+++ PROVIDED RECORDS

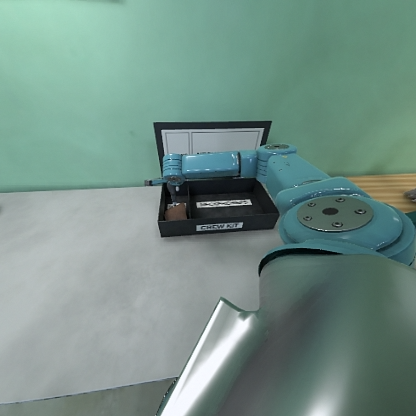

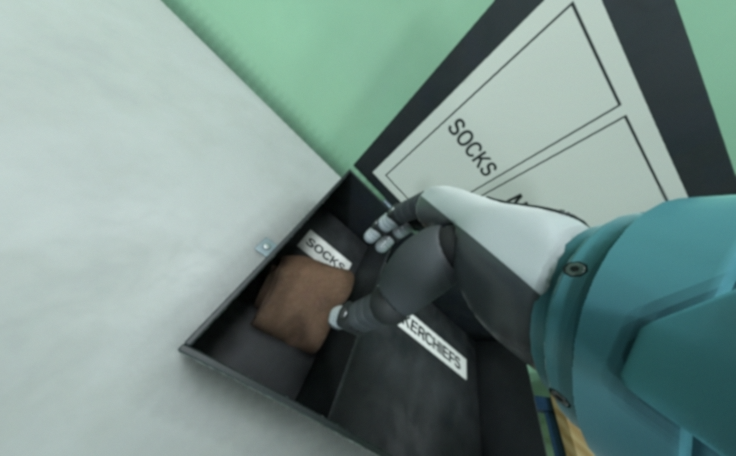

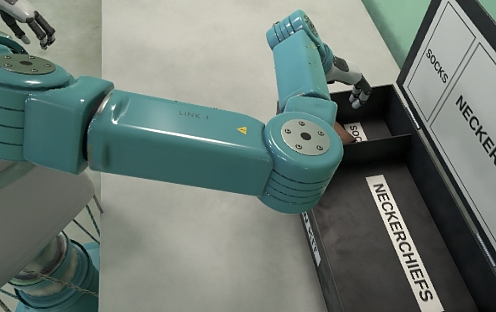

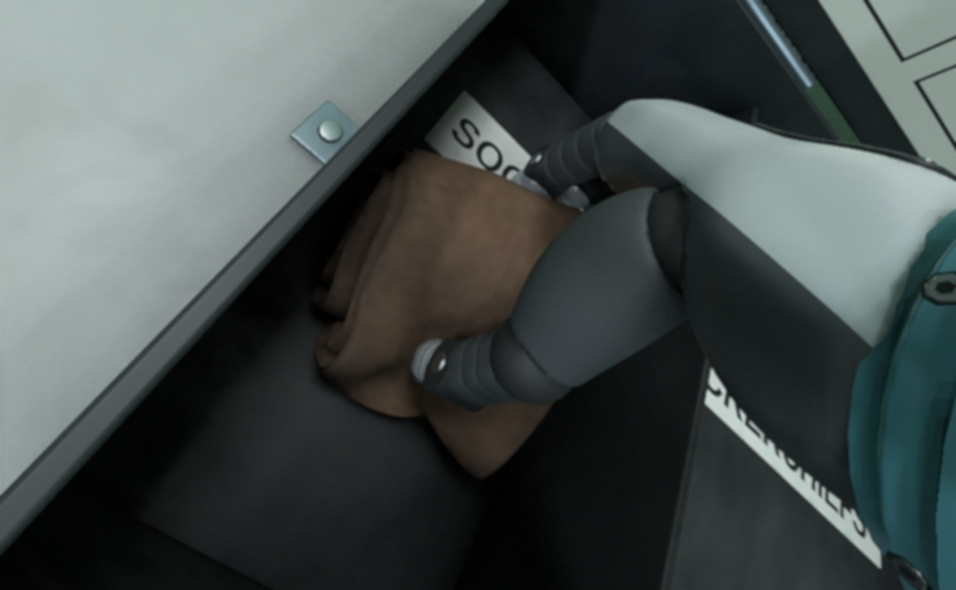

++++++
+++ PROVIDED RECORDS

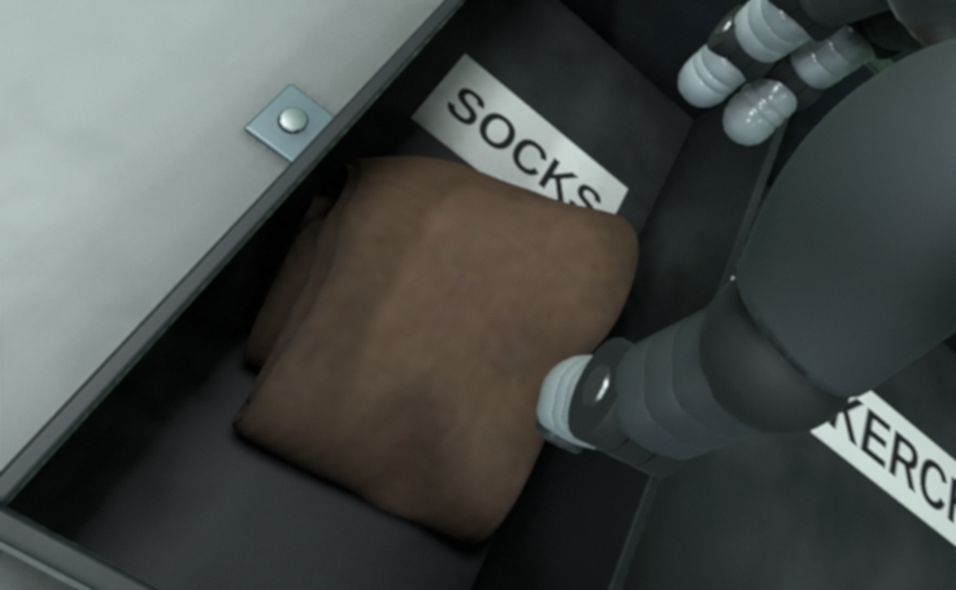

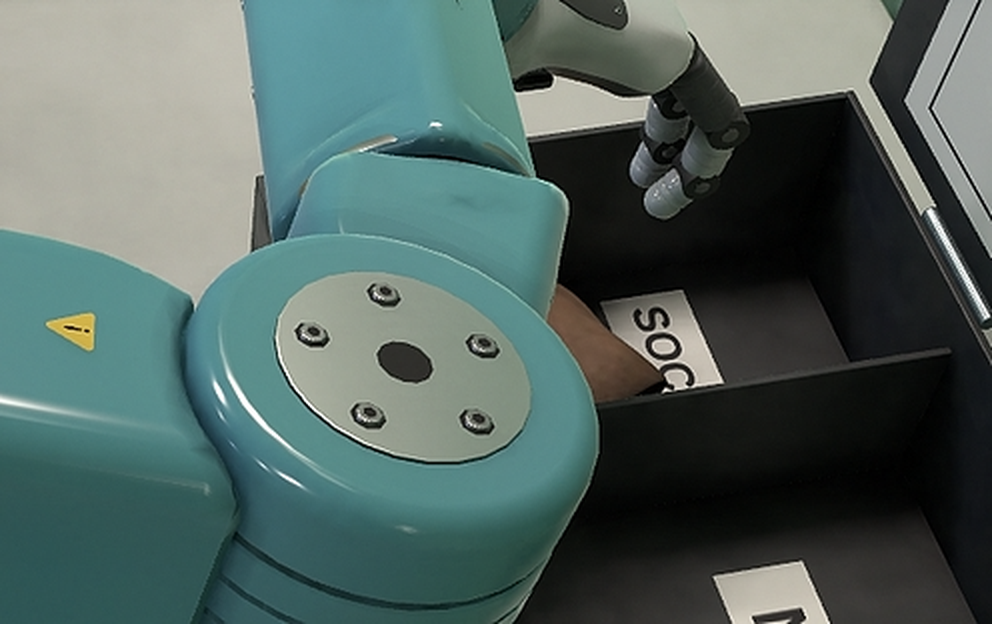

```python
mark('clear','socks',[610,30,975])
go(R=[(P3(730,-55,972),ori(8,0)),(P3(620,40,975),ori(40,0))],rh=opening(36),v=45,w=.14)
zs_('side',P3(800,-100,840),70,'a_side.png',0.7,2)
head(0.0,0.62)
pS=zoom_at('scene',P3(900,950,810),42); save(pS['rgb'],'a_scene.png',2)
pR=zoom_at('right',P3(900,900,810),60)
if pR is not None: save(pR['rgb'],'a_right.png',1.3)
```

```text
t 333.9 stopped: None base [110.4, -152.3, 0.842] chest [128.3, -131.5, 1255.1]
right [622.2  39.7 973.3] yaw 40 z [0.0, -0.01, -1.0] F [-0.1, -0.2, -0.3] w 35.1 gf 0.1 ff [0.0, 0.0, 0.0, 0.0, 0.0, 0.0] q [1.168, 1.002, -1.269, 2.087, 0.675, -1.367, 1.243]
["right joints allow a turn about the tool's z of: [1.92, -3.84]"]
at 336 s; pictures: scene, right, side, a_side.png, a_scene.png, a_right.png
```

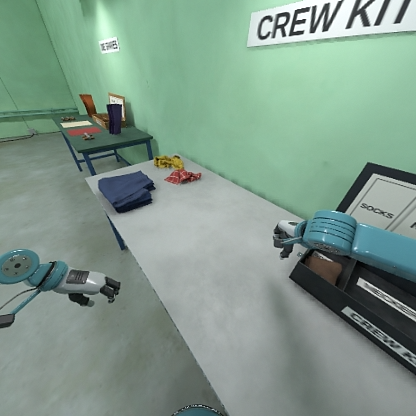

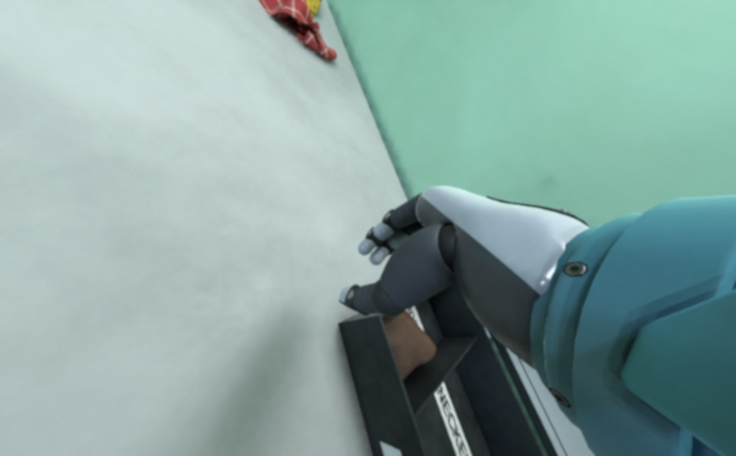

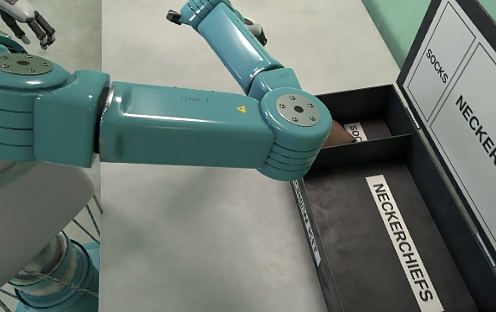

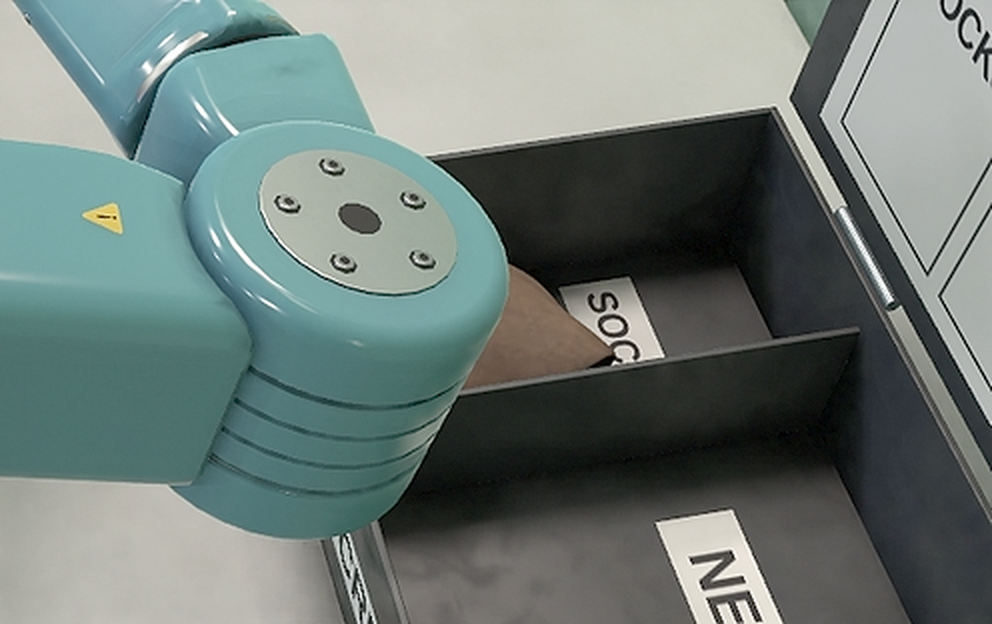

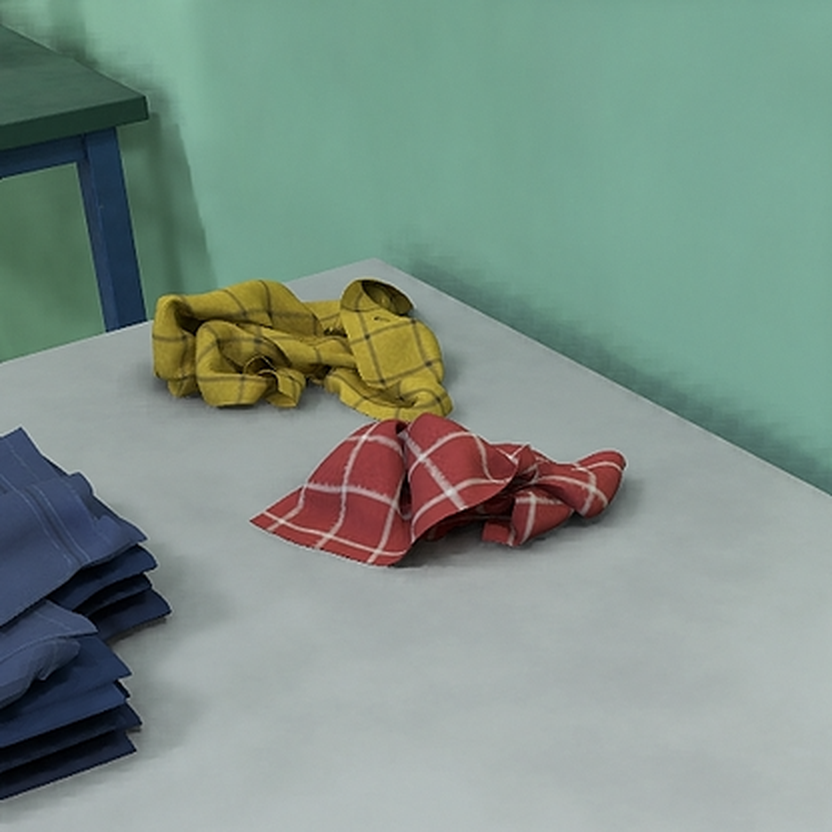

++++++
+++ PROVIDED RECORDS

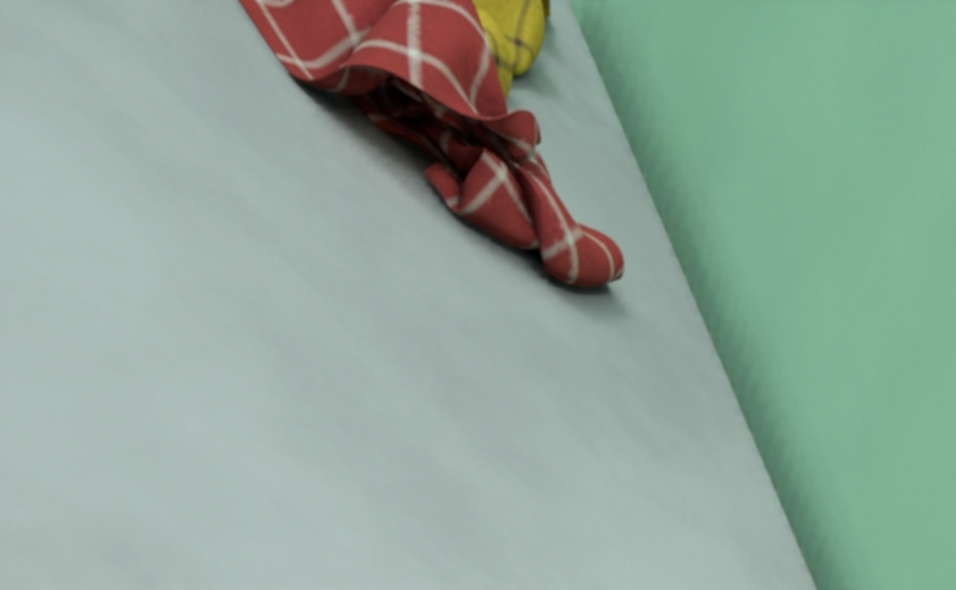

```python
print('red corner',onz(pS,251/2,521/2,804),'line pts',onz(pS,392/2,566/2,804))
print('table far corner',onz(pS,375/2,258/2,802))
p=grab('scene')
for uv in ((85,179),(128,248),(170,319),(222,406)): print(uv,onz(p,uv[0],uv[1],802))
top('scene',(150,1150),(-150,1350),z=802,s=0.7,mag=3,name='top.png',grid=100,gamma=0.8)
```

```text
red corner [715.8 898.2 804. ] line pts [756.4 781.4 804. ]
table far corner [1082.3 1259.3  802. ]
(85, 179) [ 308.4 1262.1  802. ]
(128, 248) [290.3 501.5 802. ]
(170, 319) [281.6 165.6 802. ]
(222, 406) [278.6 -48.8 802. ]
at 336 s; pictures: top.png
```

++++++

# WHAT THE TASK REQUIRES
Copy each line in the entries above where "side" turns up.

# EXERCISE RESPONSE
zs_('side',P3(800,-100,840),70,'a_side.png',0.7,2)
at 336 s; pictures: scene, right, side, a_side.png, a_scene.png, a_right.png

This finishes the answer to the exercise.